12. The encapsulated chelate dendritic polymer of claim 1 which has associated with its dendritic polymer surface target directors, proteins, DNA, RNA (including single strands) or any other moieties that will assist in diagnosis, therapy or delivery of this encapsulated chelate dendritic polymer.

13. A pharmaceutically acceptable formulation of the encapsulated chelate dendritic polymer of claim 1 or 12 with at least one pharmaceutically acceptable diluent, excipient or carrier present.

14. A method for administering the formulation of claim 13 for use in an animal or plant as a contrast agent wherein the encapsulated chelate dendritic polymer is administered by injection, tablet, ampoule, powder, liquid or intravenous to the animal or plant.

15. An encapsulated ligand dendritic polymer.

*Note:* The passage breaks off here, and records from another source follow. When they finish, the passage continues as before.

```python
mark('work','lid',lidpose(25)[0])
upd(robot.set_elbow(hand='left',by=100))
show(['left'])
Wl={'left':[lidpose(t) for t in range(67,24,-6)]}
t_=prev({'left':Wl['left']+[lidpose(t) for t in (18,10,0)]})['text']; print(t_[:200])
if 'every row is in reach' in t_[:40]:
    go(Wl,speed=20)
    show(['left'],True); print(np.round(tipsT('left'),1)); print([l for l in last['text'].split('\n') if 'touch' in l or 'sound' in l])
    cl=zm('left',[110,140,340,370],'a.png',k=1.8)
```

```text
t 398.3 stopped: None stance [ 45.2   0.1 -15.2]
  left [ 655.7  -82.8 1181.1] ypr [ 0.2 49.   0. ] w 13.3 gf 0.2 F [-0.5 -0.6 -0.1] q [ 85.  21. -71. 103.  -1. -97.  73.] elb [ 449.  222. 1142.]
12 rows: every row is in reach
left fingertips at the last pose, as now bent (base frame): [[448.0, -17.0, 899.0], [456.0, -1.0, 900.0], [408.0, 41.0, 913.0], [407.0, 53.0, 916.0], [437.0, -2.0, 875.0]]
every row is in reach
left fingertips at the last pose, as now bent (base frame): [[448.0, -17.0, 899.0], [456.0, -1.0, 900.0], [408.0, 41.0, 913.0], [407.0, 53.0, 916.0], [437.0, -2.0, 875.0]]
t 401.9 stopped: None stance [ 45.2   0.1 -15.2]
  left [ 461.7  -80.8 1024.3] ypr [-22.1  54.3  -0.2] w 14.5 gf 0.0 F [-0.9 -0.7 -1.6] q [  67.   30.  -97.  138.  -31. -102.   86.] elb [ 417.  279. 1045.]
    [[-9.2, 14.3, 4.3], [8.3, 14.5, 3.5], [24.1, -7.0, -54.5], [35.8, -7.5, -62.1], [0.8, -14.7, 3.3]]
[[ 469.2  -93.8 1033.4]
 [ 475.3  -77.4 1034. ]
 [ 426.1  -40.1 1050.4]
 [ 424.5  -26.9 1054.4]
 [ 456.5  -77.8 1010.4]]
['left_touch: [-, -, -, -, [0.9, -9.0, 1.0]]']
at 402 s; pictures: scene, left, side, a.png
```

16. The encapsulated ligand dendritic polymer of claim 15 wherein the ligand is selected from linear organic acids, macrocyclics, macrocyclic derivatives, kryptates, phosphines, thioalkyl, ethers, carboxylates, thioureas, phosphonic acids, methylenephosphonic acids, sulfonic acids, and macrocyclic polypeptides.

17. The encapsulated ligand dendritic polymer of claim 16 wherein the ligand is diethylenetriaminepentaacetic acid (DTPA), nitrilotriacetic acid (NTA), ethylenediaminetetraacetic acid (EDTA), hydroxyethylethylenediaminetriacetic acid (HEDTA), trans-1,2-diaminocyclohexanetetraacetic acid (CDTA), 1,4,7,10-tetraazacyclo-dodecane-1,4,7-triacetic acid (DO3A), or 1,4,7,10-tetraazacyclododecanetetraacetic acid (DOTA), 1,4,7,10-tetraazacyclo-dodecane-1,4,7-triacetic acid (DO3A), 2-(p-isothiocyanatobenzyl)-6-methyl-diethylenetriaminepentaacetic acid (IB4M), hydroxypyridinone (HOPO) or TREN-1-methyl-3,2-hydroxypyridinone.

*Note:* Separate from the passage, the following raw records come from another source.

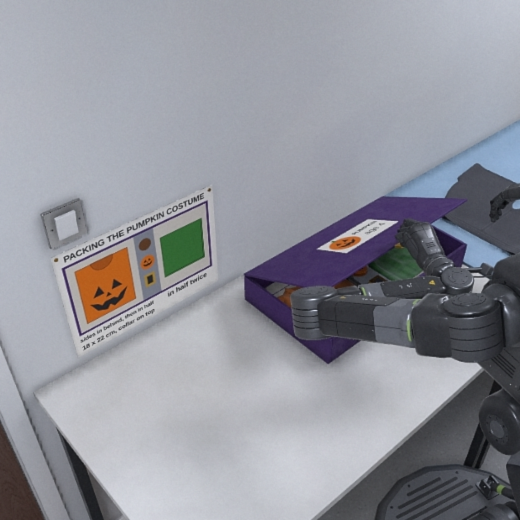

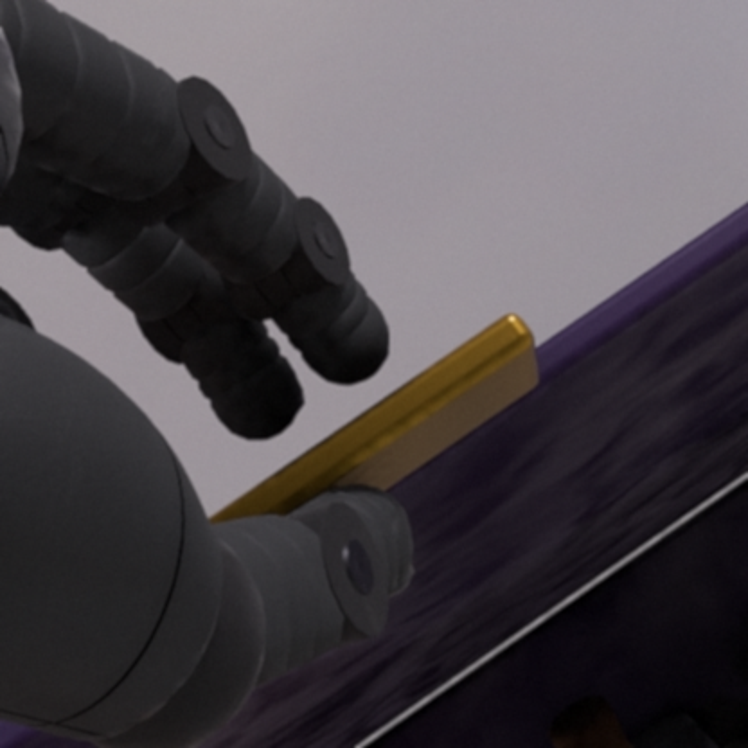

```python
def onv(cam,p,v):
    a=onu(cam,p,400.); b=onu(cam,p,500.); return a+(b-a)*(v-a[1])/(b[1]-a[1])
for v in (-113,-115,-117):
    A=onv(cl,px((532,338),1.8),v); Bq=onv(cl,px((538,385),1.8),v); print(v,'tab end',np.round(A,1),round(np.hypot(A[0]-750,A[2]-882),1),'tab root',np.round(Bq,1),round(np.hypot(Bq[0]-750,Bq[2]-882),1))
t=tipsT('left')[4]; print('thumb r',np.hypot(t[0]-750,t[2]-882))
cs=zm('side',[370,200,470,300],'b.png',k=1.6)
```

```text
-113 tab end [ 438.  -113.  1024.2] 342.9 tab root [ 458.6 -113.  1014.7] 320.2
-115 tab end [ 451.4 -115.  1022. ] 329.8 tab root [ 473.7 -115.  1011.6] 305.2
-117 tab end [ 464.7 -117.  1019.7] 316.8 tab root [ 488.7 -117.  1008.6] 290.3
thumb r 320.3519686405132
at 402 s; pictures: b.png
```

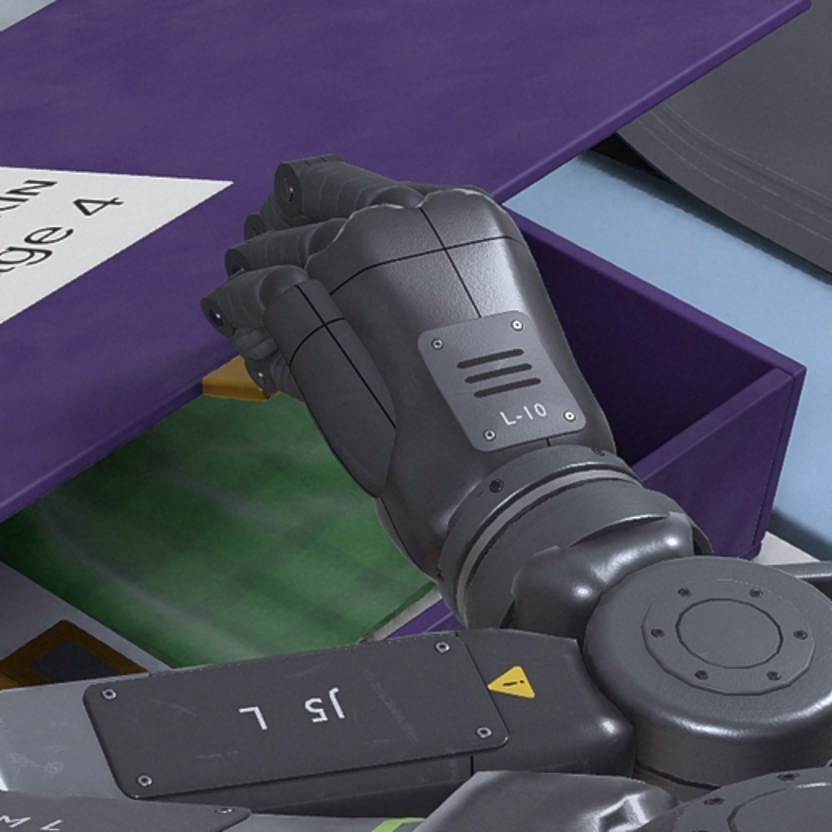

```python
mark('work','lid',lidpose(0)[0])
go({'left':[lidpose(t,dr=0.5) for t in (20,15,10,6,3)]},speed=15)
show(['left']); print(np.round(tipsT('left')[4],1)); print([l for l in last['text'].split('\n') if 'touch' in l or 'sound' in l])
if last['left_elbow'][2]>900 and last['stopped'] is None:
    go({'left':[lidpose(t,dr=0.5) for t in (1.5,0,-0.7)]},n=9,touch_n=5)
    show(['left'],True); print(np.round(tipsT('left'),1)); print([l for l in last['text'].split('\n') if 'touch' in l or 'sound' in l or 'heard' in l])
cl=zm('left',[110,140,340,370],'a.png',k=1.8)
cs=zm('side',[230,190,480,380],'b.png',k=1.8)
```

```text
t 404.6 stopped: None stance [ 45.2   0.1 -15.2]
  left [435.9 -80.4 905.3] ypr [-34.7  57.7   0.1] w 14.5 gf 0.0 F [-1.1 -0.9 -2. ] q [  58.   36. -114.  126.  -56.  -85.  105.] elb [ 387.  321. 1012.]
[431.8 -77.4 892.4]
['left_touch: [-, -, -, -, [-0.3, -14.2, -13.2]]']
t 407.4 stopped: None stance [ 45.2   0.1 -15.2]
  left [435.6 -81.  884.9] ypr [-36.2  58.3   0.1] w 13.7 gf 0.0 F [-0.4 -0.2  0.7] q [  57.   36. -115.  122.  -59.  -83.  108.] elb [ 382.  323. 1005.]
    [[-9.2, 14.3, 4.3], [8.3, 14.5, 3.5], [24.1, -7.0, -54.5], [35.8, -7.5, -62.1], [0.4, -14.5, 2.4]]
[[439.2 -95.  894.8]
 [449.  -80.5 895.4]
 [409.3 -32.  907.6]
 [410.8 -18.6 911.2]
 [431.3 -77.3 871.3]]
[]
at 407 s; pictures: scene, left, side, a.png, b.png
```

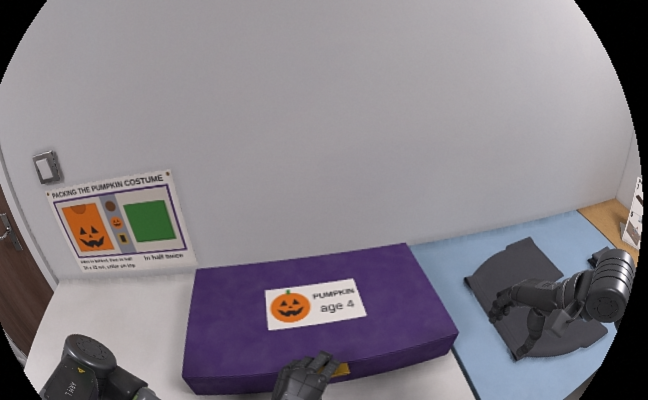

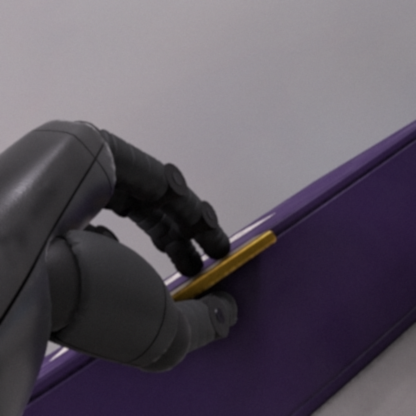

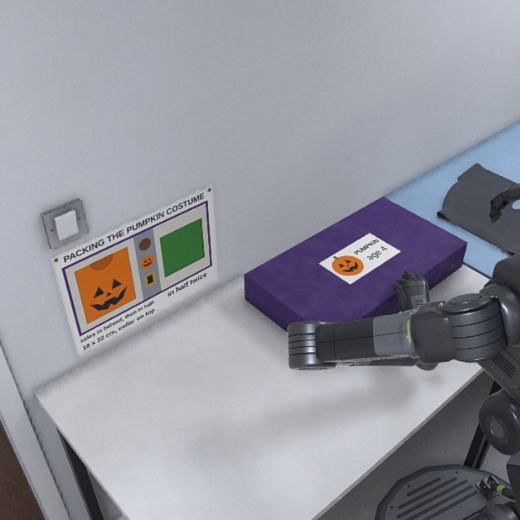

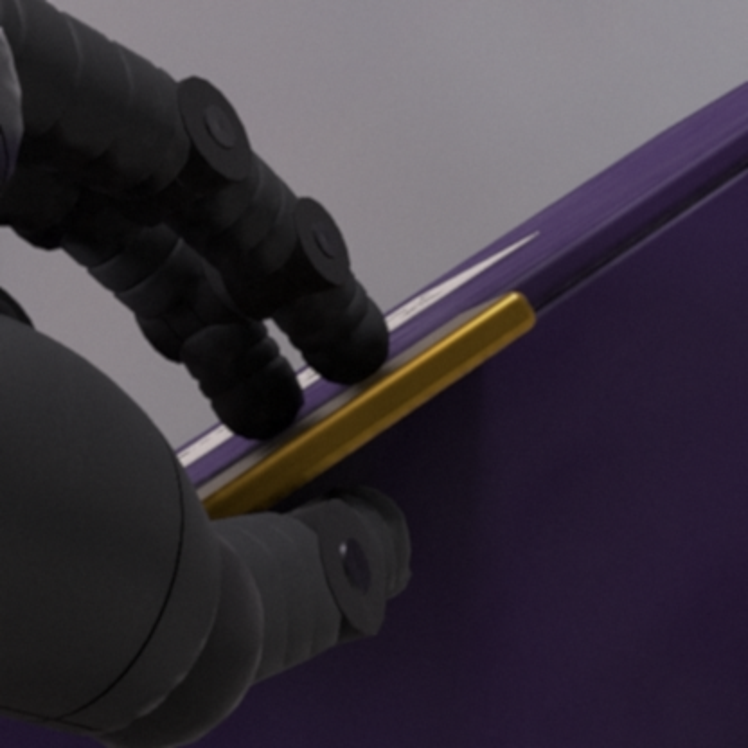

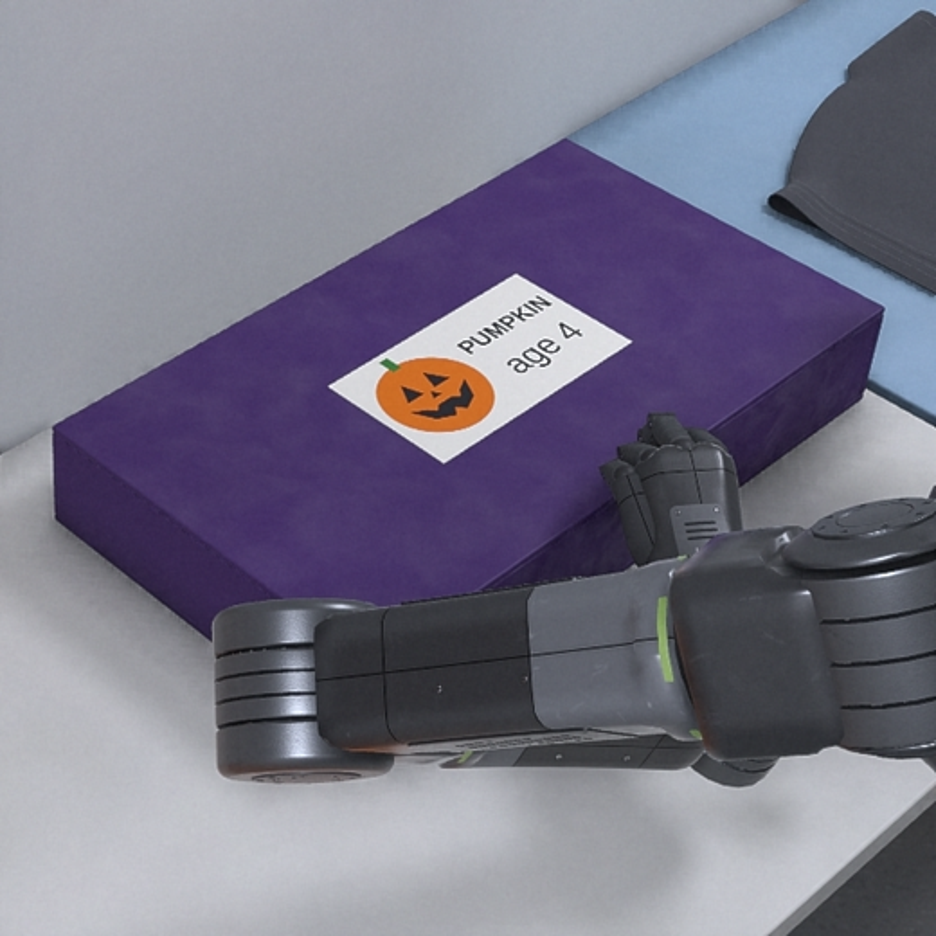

18. The encapsulated ligand of claim 15 or 16 wherein the dendritic polymer is selected from polyamidoamine and poly(propyleneimine) dendrimers.

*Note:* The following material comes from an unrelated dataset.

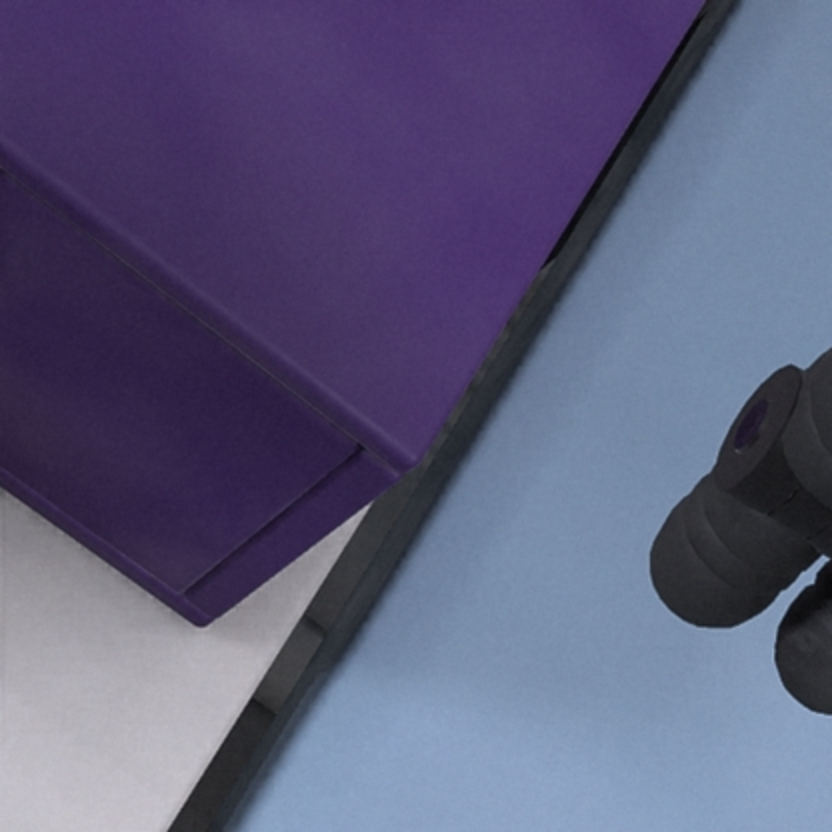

19. A pharmaceutically acceptable formulation of the encapsulated ligand dendritic polymer of claim 15 with at least one pharmaceutically acceptable diluent, excipient or carrier present.

20. A method for administering the formulation of claim 15 for use in an animal or plant as a scavenger agent or for chelant therapy wherein the encapsulated ligand dendritic polymer is administered by injection, tablet, ampoule, powder, liquid or intravenous to the animal or plant.